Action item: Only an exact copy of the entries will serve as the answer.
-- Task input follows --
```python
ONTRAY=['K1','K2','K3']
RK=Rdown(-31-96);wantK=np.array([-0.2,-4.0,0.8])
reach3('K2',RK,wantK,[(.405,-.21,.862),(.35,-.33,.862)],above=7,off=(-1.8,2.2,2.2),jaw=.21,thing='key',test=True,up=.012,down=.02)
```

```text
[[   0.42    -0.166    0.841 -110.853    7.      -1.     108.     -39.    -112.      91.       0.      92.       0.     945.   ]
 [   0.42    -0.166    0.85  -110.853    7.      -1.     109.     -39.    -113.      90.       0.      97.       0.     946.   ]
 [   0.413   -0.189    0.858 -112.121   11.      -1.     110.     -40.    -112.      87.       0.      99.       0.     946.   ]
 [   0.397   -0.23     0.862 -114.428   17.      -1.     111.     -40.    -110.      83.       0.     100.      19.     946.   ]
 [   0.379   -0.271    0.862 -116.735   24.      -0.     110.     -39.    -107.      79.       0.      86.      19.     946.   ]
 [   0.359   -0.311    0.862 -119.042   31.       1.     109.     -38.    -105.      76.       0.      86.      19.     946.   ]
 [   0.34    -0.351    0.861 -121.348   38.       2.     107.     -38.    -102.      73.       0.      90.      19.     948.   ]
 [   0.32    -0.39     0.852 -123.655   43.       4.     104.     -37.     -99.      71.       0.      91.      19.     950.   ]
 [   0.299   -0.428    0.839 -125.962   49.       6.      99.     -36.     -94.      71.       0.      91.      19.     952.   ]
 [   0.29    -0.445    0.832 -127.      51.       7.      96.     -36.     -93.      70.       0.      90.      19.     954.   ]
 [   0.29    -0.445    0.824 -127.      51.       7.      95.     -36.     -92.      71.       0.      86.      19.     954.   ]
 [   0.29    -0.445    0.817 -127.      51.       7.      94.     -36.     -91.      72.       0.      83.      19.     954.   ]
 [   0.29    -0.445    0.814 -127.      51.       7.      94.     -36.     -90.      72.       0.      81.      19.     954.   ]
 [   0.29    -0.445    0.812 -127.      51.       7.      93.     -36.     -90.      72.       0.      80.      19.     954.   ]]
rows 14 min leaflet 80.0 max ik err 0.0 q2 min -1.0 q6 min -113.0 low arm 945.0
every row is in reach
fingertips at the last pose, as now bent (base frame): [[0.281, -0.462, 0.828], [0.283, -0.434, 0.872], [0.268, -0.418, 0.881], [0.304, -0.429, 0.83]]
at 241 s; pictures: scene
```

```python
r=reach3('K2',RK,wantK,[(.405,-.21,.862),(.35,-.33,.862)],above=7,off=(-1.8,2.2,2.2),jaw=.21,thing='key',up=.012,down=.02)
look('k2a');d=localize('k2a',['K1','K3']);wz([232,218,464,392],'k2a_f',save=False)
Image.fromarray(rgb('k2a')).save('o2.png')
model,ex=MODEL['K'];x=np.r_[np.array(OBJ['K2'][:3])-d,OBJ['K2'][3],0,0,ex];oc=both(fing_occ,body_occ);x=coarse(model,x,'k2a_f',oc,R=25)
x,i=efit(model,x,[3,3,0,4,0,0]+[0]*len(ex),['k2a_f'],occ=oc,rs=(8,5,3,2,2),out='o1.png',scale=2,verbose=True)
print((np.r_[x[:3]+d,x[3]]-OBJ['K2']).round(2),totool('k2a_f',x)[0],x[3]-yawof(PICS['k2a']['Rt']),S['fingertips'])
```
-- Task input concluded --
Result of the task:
```python
ONTRAY=['K1','K2','K3']
RK=Rdown(-31-96);wantK=np.array([-0.2,-4.0,0.8])
reach3('K2',RK,wantK,[(.405,-.21,.862),(.35,-.33,.862)],above=7,off=(-1.8,2.2,2.2),jaw=.21,thing='key',test=True,up=.012,down=.02)
```

```text
[[   0.42    -0.166    0.841 -110.853    7.      -1.     108.     -39.    -112.      91.       0.      92.       0.     945.   ]
 [   0.42    -0.166    0.85  -110.853    7.      -1.     109.     -39.    -113.      90.       0.      97.       0.     946.   ]
 [   0.413   -0.189    0.858 -112.121   11.      -1.     110.     -40.    -112.      87.       0.      99.       0.     946.   ]
 [   0.397   -0.23     0.862 -114.428   17.      -1.     111.     -40.    -110.      83.       0.     100.      19.     946.   ]
 [   0.379   -0.271    0.862 -116.735   24.      -0.     110.     -39.    -107.      79.       0.      86.      19.     946.   ]
 [   0.359   -0.311    0.862 -119.042   31.       1.     109.     -38.    -105.      76.       0.      86.      19.     946.   ]
 [   0.34    -0.351    0.861 -121.348   38.       2.     107.     -38.    -102.      73.       0.      90.      19.     948.   ]
 [   0.32    -0.39     0.852 -123.655   43.       4.     104.     -37.     -99.      71.       0.      91.      19.     950.   ]
 [   0.299   -0.428    0.839 -125.962   49.       6.      99.     -36.     -94.      71.       0.      91.      19.     952.   ]
 [   0.29    -0.445    0.832 -127.      51.       7.      96.     -36.     -93.      70.       0.      90.      19.     954.   ]
 [   0.29    -0.445    0.824 -127.      51.       7.      95.     -36.     -92.      71.       0.      86.      19.     954.   ]
 [   0.29    -0.445    0.817 -127.      51.       7.      94.     -36.     -91.      72.       0.      83.      19.     954.   ]
 [   0.29    -0.445    0.814 -127.      51.       7.      94.     -36.     -90.      72.       0.      81.      19.     954.   ]
 [   0.29    -0.445    0.812 -127.      51.       7.      93.     -36.     -90.      72.       0.      80.      19.     954.   ]]
rows 14 min leaflet 80.0 max ik err 0.0 q2 min -1.0 q6 min -113.0 low arm 945.0
every row is in reach
fingertips at the last pose, as now bent (base frame): [[0.281, -0.462, 0.828], [0.283, -0.434, 0.872], [0.268, -0.418, 0.881], [0.304, -0.429, 0.83]]
at 241 s; pictures: scene
```

```python
r=reach3('K2',RK,wantK,[(.405,-.21,.862),(.35,-.33,.862)],above=7,off=(-1.8,2.2,2.2),jaw=.21,thing='key',up=.012,down=.02)
look('k2a');d=localize('k2a',['K1','K3']);wz([232,218,464,392],'k2a_f',save=False)
Image.fromarray(rgb('k2a')).save('o2.png')
model,ex=MODEL['K'];x=np.r_[np.array(OBJ['K2'][:3])-d,OBJ['K2'][3],0,0,ex];oc=both(fing_occ,body_occ);x=coarse(model,x,'k2a_f',oc,R=25)
x,i=efit(model,x,[3,3,0,4,0,0]+[0]*len(ex),['k2a_f'],occ=oc,rs=(8,5,3,2,2),out='o1.png',scale=2,verbose=True)
print((np.r_[x[:3]+d,x[3]]-OBJ['K2']).round(2),totool('k2a_f',x)[0],x[3]-yawof(PICS['k2a']['Rt']),S['fingertips'])
```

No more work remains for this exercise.